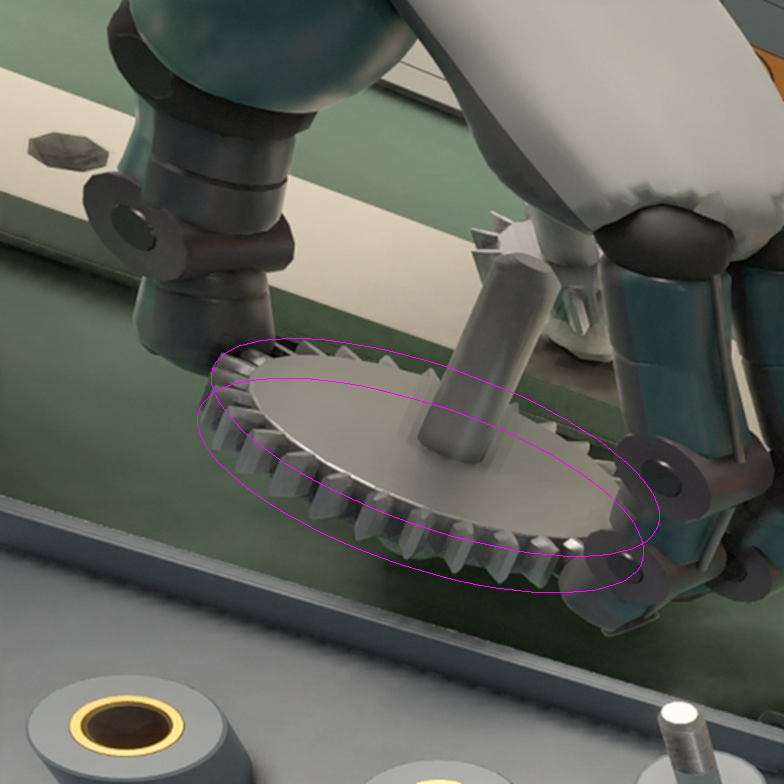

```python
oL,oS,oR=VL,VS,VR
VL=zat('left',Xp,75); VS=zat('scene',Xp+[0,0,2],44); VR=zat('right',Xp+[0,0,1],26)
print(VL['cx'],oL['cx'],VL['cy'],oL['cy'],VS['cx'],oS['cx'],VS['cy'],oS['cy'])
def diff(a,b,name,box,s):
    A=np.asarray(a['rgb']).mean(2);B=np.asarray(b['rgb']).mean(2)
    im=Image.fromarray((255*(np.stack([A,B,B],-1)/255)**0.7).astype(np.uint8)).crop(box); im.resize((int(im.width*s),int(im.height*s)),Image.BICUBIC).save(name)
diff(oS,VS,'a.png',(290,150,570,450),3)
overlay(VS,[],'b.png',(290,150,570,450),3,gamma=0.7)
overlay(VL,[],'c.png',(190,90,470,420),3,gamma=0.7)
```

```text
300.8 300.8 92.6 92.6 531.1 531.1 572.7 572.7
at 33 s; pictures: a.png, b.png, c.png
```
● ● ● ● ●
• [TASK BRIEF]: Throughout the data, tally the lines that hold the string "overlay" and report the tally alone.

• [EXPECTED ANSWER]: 2